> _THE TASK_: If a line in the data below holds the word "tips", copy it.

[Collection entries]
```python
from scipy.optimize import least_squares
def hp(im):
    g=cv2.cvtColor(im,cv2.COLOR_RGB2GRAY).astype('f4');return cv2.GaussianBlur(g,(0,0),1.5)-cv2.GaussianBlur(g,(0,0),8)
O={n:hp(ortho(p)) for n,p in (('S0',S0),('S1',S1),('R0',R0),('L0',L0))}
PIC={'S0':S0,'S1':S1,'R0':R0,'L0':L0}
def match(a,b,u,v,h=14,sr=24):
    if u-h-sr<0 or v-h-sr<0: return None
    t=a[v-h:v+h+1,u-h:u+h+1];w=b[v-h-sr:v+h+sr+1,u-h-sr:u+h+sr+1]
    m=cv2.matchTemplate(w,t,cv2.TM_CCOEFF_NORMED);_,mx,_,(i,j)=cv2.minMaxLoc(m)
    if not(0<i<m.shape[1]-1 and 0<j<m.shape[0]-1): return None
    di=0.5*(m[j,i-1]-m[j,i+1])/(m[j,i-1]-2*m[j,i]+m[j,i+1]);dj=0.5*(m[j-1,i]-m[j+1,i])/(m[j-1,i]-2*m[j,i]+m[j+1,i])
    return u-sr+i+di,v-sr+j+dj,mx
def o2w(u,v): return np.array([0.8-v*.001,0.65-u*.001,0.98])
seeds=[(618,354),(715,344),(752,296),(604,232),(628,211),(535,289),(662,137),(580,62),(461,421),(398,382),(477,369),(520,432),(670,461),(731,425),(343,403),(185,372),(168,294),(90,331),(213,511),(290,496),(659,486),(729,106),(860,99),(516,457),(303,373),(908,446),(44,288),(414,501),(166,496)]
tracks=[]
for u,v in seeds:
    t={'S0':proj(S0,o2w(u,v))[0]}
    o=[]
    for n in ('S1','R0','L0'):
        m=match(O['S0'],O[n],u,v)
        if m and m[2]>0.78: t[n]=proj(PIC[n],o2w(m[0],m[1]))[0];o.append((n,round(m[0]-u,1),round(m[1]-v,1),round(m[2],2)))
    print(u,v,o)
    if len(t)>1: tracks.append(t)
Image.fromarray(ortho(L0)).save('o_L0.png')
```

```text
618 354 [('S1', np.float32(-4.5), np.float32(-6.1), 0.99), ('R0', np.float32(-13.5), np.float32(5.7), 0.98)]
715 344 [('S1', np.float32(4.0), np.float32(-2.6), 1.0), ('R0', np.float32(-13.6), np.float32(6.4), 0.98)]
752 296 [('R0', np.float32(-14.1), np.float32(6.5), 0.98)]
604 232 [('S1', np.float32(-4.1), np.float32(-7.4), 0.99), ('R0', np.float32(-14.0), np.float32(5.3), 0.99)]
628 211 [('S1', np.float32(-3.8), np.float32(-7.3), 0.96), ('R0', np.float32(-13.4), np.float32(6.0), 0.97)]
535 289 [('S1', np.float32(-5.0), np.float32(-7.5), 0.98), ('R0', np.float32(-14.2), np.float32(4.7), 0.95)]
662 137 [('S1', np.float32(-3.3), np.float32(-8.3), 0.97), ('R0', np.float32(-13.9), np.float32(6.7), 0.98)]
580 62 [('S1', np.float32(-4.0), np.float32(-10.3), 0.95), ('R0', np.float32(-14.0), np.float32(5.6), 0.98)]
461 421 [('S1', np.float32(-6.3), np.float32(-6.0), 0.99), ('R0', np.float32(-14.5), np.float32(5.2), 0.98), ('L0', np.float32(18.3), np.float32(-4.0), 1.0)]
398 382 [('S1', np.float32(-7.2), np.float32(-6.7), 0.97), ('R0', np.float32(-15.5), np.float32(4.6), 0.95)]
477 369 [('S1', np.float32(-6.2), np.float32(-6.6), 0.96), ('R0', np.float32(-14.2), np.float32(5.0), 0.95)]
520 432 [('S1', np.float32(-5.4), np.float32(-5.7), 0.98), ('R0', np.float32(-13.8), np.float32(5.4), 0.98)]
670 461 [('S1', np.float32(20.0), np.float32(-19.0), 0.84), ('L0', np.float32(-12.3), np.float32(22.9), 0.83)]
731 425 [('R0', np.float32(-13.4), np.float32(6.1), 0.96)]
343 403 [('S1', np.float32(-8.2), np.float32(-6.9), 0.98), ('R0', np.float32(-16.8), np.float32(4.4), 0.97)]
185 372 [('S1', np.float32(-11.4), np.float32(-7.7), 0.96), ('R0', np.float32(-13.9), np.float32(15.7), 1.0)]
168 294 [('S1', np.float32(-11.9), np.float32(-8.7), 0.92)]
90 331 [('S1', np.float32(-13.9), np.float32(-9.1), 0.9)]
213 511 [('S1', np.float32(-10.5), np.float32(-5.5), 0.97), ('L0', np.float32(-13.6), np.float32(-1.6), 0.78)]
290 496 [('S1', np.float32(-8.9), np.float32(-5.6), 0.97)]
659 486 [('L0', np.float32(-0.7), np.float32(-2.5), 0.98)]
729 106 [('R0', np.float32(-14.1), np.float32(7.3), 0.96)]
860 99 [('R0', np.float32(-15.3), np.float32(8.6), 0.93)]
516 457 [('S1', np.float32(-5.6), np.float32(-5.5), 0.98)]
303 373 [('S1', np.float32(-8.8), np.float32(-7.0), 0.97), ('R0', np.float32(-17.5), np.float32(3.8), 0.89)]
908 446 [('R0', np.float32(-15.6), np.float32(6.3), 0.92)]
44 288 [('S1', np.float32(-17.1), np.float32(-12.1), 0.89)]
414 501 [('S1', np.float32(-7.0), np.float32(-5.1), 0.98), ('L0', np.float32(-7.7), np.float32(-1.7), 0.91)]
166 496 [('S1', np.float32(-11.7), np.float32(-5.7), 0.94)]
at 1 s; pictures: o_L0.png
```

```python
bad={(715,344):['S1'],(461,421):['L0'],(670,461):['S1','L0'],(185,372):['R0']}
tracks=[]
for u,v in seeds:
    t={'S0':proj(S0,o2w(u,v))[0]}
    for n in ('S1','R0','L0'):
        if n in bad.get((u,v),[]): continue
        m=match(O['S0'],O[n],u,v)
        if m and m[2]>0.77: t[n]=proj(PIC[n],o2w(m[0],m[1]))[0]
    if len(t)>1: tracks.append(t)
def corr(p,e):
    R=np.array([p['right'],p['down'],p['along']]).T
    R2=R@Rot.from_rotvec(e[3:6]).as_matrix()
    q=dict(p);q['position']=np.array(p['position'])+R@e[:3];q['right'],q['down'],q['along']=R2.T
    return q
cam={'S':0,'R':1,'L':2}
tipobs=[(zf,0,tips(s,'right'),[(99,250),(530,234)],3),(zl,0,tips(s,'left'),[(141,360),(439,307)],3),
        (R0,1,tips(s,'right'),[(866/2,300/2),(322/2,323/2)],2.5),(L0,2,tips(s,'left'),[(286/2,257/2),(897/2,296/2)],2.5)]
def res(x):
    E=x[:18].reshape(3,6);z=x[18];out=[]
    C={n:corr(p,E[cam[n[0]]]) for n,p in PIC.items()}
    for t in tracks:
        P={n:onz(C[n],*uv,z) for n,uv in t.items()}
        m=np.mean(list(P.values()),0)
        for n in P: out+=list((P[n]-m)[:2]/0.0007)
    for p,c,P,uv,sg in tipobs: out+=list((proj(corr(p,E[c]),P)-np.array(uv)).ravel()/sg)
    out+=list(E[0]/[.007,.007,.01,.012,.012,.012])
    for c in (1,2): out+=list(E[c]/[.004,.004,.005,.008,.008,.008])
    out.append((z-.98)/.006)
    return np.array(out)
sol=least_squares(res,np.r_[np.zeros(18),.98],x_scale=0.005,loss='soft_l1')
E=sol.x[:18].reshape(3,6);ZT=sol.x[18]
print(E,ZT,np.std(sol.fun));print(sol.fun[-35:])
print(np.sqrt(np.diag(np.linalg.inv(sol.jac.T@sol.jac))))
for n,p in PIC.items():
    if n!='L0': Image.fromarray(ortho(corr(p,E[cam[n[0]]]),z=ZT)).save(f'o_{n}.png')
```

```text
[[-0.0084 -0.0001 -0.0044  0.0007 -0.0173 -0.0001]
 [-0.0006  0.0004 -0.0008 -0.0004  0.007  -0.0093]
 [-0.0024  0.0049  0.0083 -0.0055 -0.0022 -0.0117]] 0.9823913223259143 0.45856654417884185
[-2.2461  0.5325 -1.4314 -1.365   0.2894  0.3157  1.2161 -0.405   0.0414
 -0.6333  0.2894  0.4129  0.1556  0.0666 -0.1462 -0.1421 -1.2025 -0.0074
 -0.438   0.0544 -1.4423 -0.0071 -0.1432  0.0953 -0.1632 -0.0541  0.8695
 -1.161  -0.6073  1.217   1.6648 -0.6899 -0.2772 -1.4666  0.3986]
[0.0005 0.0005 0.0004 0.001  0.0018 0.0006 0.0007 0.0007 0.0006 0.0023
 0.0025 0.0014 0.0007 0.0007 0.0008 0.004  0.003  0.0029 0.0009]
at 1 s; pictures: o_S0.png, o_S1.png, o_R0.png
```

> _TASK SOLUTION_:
tipobs=[(zf,0,tips(s,'right'),[(99,250),(530,234)],3),(zl,0,tips(s,'left'),[(141,360),(439,307)],3),
        (R0,1,tips(s,'right'),[(866/2,300/2),(322/2,323/2)],2.5),(L0,2,tips(s,'left'),[(286/2,257/2),(897/2,296/2)],2.5)]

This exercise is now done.